Seane Corn’s Vinyasa Flow DVD is clearly intended for those who are brand-new to yoga, as in: ‘never done a sun salutation’. For this level of practitioner, it’s a great introduction. In the instructional section, Seane covers almost every relevant aspect of Vinyasa practice, including a great introduction to Ujjayi breathing.

Her instructions are clear and she moves at a gentle pace, occasionally bringing the vinyasas up to speed after offering a slower walk-through of the poses in a sequence. For a raw beginner who is moving toward an Astanga practice, I can’t think of a better introduction - this is excellent. But this is NOT a practice DVD for a more intermediate to advanced practitioner. Even an advanced beginner will be a bit bored. Anyone who practices Astanga will definitely find it too basic.

However, for teachers, it’s a GOLD MINE of great alignment, anatomical and cueing information. Seane is a terrific teacher! Her instruction is clear and detailed. Her pacing is spot-on. I took pages of notes and I know I’ll be applying some of these cues and concepts to my own teaching

The interview on the CD is definitely worth listening to, even though it’s a fragmented collection of sound bites. Seane is down-to-earth and big-hearted. Her love of yoga and passion for sharing it really shine through in the interview; despite the choppy format, she comes across as very ‘real’. She’s the kind of teacher I aspire to being.

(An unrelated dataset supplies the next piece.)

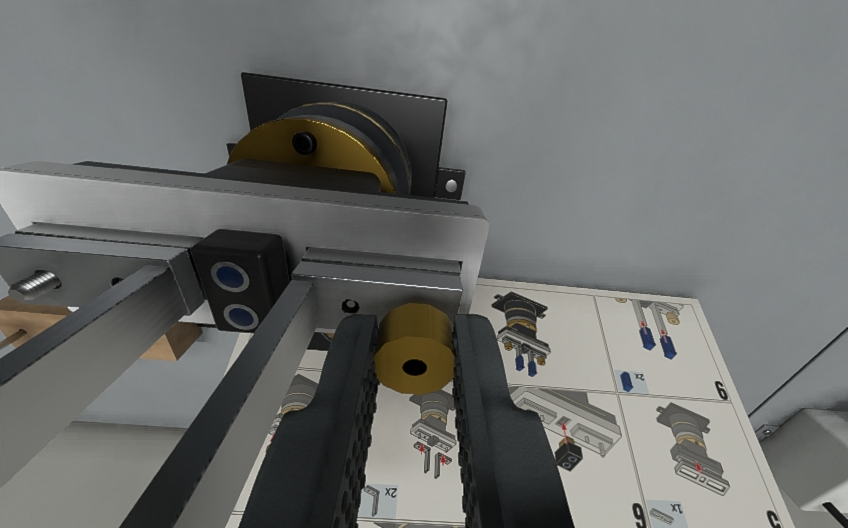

I flew through the postures in this DVDand took lots of notes, stopping the DVD every so often to jot down a particularly interesting cue or observation. Afterward, I was still craving a practice, so I popped in the Rodney Yee Advanced Yoga DVD and chose the 25 minute hip-opening sequence.

This sequence is from Rodney’s own practice and there are is some good stuff in there, but I’ll repeat my criticism of his ‘Yoga Burn’ DVD: everything moved WAY too fast. I’m a valiant Protector of Knees. Every Baddha Konasana, Janu Sirsasana and particularly, any half-lotus posture is approached with great mindfulness - both in my own practice and in the classes I teach.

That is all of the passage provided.